I miss Improv rehearsal terribly. Should have auditioned, if only to be part of the group. I loved observing them for Anthropology, but am ashamed of how unworthy of them my paper was. Dearest Flashmonster, my dear friends, please forgive my squandering of your solitude, and my shameful desire to do it more - more! I may take Rachel's suggestion to keep taking Anthro courses as an excuse to study them while watching their rehearsals. Rarely have I found any group so inspiring.

Rachel, darling, I am so sorry about the postponement. Moving up, though, you may get even more committed volunteers next year, since the project won't be right at the end of everything.

This semester has been nothing but Jolie Holland. She is the contrasting soundtrack, the low and romantic music in my head during the ambulance rides and probably what I hummed while under ether.

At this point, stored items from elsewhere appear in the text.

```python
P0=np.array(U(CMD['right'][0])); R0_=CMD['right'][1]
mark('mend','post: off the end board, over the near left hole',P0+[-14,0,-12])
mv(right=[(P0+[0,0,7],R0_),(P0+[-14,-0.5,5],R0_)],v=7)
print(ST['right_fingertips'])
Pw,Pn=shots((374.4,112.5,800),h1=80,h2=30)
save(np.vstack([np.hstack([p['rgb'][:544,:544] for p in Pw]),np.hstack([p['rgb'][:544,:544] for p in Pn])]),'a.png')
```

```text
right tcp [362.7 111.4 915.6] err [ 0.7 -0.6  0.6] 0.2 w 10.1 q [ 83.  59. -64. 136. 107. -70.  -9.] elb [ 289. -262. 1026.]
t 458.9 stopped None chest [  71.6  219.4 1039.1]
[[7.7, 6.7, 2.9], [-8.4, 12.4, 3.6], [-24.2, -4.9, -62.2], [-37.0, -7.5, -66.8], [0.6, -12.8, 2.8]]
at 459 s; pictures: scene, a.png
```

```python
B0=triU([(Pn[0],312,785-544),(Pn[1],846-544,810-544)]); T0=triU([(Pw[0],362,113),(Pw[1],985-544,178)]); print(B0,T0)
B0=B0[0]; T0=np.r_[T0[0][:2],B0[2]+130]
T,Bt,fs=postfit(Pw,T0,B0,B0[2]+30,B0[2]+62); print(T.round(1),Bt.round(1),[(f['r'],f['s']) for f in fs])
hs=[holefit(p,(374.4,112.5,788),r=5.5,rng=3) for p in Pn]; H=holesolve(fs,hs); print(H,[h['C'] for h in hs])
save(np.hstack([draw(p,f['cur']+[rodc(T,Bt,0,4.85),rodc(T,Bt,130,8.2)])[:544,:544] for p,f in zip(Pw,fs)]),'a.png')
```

So, the joys of Spring Fling:

Music!
The Foundations, I love 'em, I dance upon 'em, would put them all on pillars if they hadn't already declared their architectural position.

Petty Victories!
Jousting Ariana on wobbly (speaking of) pillars with a silly helmet and a huge padded stick (carnival standard) and smack talkin' and winnin' was, you know, my favorite petty victory. Then I lost to Christine. But hopefully nobody has read down this far.

Food!
Hot dogs! Popcorn without salt!

Childhood Dreams (Realized)!
I haltingly advanced around a May Pole, ribbon in fist, according to all my oldest wishes and fondest hopes. Of course, I wasn't decked in virginal white, and my hair wasn't even floating about, but I was very happy. The 'Pole looked gorgeous in ribbons of a million colors, and my friends in white. Rachel 2 cut down the tree herself.

Home is so near. And so flipping far.